22Apr

Stuck in the 1980’s – On Being a 1980’s Girl

My heart is broken. I’m 46. I’m no youngster. I’m a 1980’s girl. The decade was the soundtrack of my life. It was the decade I went from being age 10 to age 20, and music was my everything. I discovered New Wave early on, probably because I had a very cool sister who introduced me to Blondie and Joan Jett and took me to see them at Six Flags Over Georgia when I was 12. Then U2 at the Atlanta Civic Center. To be followed by streams of concerts from R.E.M. to the Alarm to Squeeze to Flock of Seagulls to Fixx to Big Country to Adam Ant to Suzanne Vega and need I say, Duran Duran? I saw them over and over. And Bowie. Even Cher. All under the age of 16. That sums up the start of my obsession with music in a nutshell.

My sister went to see Prince in concert at the Omni. I’m not sure why I didn’t go. How naive and incredibly blind sided? One of the best artists of our lifetime, and I didn’t go.

Bowie died recently, and now Prince is dead. I’ll never be able to see him perform now.
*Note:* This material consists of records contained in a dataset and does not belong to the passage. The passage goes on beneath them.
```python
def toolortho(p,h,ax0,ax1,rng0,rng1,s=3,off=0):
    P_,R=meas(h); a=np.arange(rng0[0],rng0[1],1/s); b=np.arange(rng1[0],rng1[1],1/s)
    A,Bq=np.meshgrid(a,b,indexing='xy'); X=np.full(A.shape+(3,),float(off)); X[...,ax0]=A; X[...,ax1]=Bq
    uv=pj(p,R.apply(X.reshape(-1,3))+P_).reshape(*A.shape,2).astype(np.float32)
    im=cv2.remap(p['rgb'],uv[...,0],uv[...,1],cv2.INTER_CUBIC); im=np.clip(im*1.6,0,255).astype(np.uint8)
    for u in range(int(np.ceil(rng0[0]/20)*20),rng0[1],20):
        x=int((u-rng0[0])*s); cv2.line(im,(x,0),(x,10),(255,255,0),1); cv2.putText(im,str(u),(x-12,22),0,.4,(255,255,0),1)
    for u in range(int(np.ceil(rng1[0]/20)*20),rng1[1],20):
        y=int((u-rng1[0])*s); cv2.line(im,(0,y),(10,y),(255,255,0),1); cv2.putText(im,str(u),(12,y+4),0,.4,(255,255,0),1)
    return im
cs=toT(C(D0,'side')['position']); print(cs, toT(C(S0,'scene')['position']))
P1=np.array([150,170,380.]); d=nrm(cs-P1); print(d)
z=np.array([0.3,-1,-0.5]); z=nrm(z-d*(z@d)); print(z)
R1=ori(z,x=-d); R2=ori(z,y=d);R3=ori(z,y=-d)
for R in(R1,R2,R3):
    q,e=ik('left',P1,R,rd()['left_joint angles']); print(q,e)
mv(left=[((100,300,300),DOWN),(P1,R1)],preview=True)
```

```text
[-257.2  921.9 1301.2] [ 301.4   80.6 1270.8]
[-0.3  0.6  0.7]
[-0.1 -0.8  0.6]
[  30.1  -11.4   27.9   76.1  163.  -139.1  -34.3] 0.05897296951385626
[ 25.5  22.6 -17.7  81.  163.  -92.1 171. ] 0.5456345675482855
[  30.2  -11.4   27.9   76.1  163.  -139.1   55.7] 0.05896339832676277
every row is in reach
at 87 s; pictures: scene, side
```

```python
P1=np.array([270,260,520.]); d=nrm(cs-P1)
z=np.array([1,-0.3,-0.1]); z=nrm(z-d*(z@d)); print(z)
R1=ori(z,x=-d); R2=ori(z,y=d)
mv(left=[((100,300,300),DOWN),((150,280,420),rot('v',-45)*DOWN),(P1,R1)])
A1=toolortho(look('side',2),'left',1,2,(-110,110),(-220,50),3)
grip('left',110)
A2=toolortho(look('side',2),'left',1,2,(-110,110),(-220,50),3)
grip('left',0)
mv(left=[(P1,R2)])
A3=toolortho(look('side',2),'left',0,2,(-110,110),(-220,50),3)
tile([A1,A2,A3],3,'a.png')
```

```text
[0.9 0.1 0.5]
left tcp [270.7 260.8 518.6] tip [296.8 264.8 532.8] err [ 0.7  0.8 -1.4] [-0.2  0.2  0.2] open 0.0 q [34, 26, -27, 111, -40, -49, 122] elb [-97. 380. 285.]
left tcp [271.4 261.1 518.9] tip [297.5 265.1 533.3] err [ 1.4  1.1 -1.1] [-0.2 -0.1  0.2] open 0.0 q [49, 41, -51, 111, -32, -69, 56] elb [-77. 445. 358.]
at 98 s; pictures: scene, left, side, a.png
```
Like Amy Winehouse, he was on my list of beloved musicians. All the brilliance of my era gone. Just like that.

bowie

The strange thing now is that Prince was just 57 years old. His death is sudden, shocking, and for so many of us, devastating. He was huge in my time. After all, I was a product of MTV and used to sit in front of the television for hours on end watching videos. I literally can feel watching “When Doves Cry” for the first time, and last night I re-watched “Purple Rain” on the network and it kind of felt like seeing it for the first time all over again. In high school, at school dances, and later in college in clubs, I have vivid memories of dancing to “1999” – particularly in the year 1999 when I was living in Israel. We used to sing in on the bus, it was the anthem of our year abroad.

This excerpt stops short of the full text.